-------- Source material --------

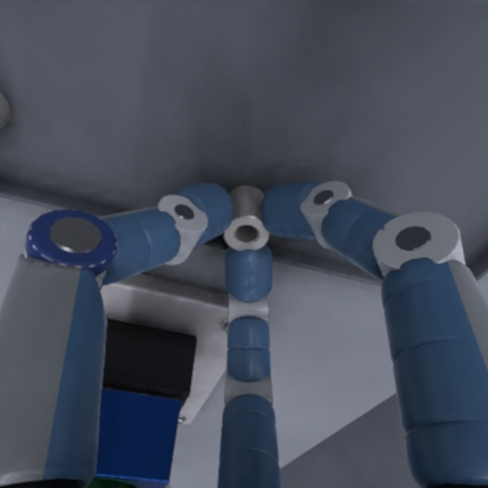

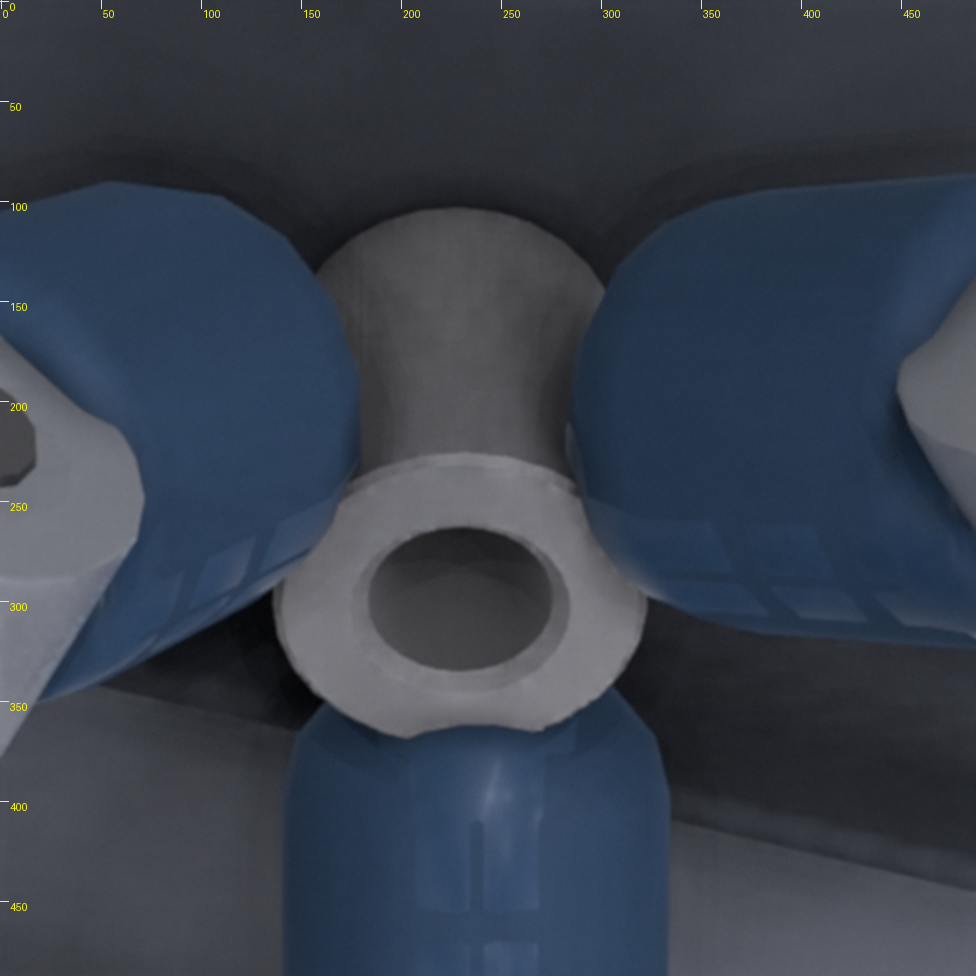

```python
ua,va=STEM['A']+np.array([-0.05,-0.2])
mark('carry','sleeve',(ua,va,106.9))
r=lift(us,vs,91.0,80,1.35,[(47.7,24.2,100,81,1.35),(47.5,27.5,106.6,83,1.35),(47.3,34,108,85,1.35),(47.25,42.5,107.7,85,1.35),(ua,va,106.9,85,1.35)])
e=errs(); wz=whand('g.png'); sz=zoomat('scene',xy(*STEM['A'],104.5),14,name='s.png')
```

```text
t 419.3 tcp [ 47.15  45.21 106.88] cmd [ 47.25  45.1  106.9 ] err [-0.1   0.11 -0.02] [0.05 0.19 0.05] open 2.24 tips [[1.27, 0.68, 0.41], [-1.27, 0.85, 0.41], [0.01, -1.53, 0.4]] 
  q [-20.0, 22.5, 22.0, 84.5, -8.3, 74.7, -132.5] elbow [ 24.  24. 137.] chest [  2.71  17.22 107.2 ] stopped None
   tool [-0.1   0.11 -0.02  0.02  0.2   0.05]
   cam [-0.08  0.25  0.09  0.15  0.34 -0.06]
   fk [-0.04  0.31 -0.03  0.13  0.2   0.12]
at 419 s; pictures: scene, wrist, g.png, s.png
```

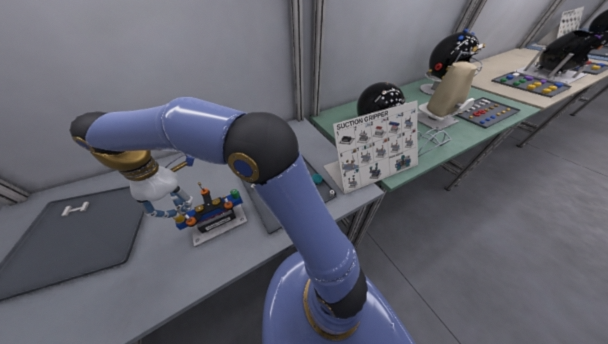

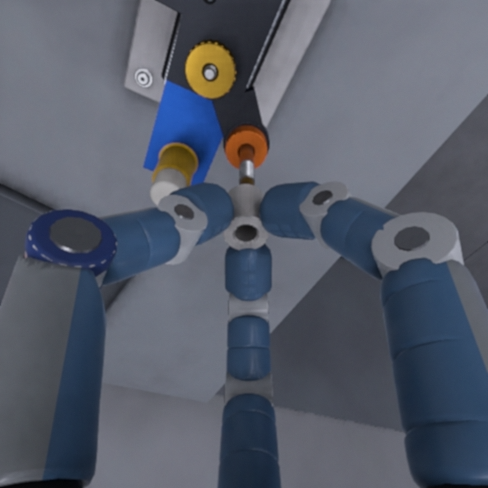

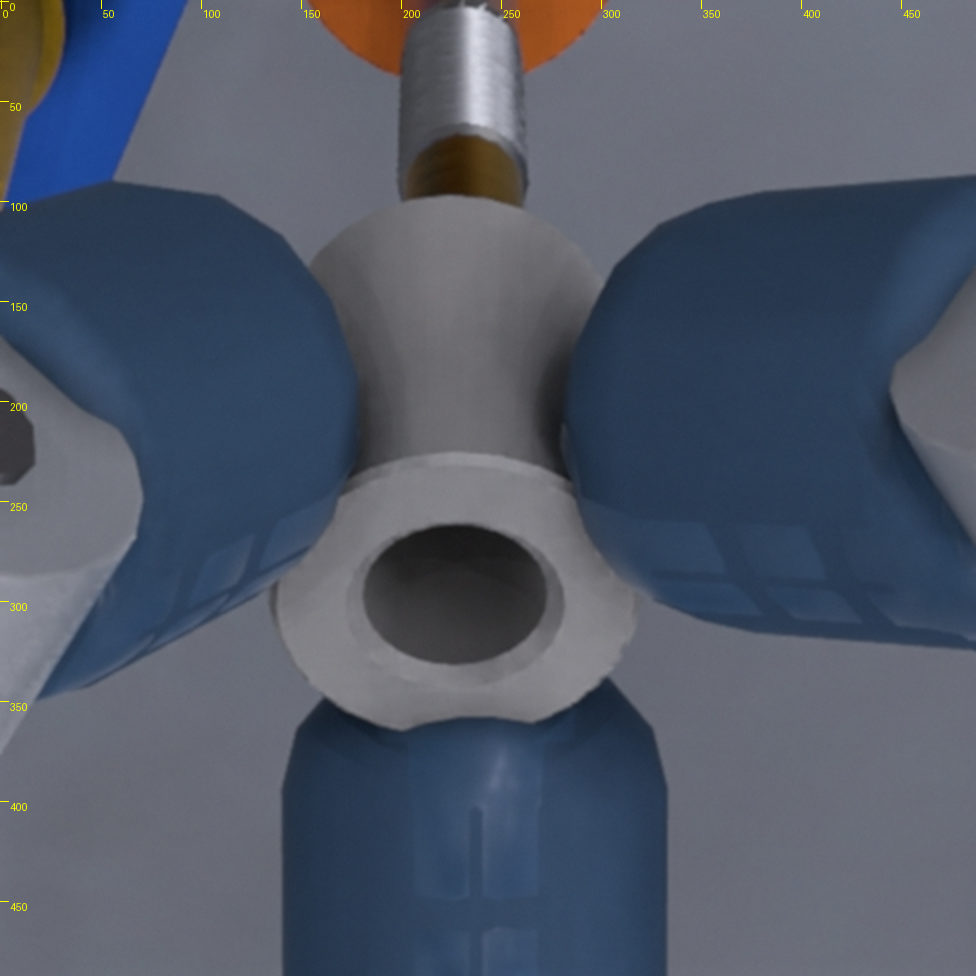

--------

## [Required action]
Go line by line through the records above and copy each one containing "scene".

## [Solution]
e=errs(); wz=whand('g.png'); sz=zoomat('scene',xy(*STEM['A'],104.5),14,name='s.png')
at 419 s; pictures: scene, wrist, g.png, s.png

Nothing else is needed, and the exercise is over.